One of the pros for a block schedule is longer classroom time is helpful for classes that include labs or hands-on CTE (career and technical education) courses.

Prior to implementing the traditional schedule, Newman and Bradford surveyed the teachers in order to get their input. Dr. Bradford said a big majority of the teachers were for changing to a regular schedule.

One thing teachers and staff will like when the regular schedule is implemented this school year is that now, both the high school and junior high will be on the same schedules. In previous years, the high school used a block schedule (four periods per day) while the junior high had seven periods per day.
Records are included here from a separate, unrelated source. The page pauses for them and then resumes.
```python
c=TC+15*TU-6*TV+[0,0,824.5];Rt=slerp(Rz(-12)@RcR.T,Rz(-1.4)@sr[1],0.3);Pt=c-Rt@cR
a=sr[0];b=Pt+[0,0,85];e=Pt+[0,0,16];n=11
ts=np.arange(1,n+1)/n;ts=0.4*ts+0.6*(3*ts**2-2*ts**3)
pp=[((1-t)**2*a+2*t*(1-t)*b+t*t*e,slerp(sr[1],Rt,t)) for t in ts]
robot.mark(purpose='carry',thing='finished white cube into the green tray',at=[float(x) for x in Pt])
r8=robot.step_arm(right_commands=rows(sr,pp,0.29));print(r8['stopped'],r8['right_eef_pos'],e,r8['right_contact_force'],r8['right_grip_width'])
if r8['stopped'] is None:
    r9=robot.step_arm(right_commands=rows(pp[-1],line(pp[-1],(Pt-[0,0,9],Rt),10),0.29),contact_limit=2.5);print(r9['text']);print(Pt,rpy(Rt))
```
School bells were ringing throughout the day, half for the high school and the other half for the junior high.

Dr. Bradford said the change to a regular schedule will not change the requirements for students to graduate. Students must still have a minimum of 24 credits including four English, four math, three science, three social studies and one fine art. Personal finance class, P.E. and CTE courses can also factor in.

Incoming freshmen this year will get a jumpstart in English-1, Newman and Bradford noted. Freshmen will have an English-1 in the morning and another in the afternoon. Students will have the same classmates and teacher in both classes. The principals want to get these new high school students on track and increase literacy.
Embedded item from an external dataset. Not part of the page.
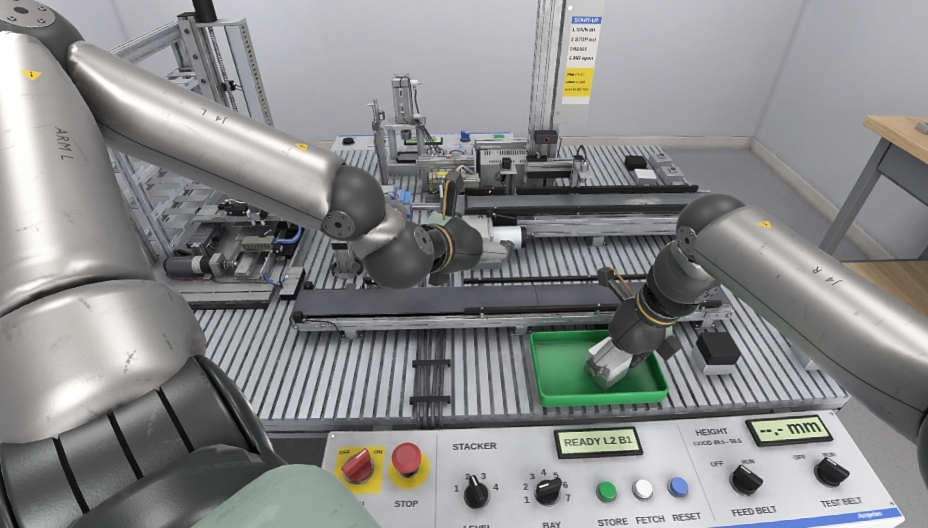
“We’re also adding more honors classes,” Newman said of the new school year. “We’re offering more opportunities.”

“We’re setting the bar a little higher,” Dr. Bradford added.

New advanced placement (AP) courses include U.S. history, AP seminar, and English language and composition. Students will receive credits for completing the courses. At the end of each of the AP courses, students will be tested. Students that pass the test will earn college credits as well.
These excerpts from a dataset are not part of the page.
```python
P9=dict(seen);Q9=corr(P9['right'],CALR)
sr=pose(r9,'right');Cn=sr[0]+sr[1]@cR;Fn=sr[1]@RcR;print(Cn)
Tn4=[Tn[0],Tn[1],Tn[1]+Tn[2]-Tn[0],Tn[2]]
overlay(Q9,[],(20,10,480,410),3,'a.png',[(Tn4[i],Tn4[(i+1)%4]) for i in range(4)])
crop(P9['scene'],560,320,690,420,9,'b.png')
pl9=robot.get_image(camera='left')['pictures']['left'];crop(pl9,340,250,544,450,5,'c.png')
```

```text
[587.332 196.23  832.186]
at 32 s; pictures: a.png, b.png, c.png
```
Newman said not all students will pass the AP test, which he said is extremely detailed and difficult.

Bradford said even if a student does not pass the college credit exam, just passing the course for high school credit looks good on their college applications.

Also new this year are three dual enrollment courses—wellness, art appreciation and music appreciation. Students will earn both high school credit and college credit for these classes. These courses are through a partnership with Jackson State Community College.

There are new state dual credit courses offered to Humboldt students this year. Courses include plant & soil science, introduction to business, criminal justice and speech.

Industry certification courses offered include production technician, certified production technician, coding, auto precision measurement instruments certification and automotive service excellence student certification. Students passing any of these courses and tests will earn their certification and be work-ready immediately after high school.

With the new school year just days away, Humboldt students will have opportunities to excel in the classroom while becoming job-ready or college-ready after they leave the hallowed halls of Humboldt Jr./Sr. High School.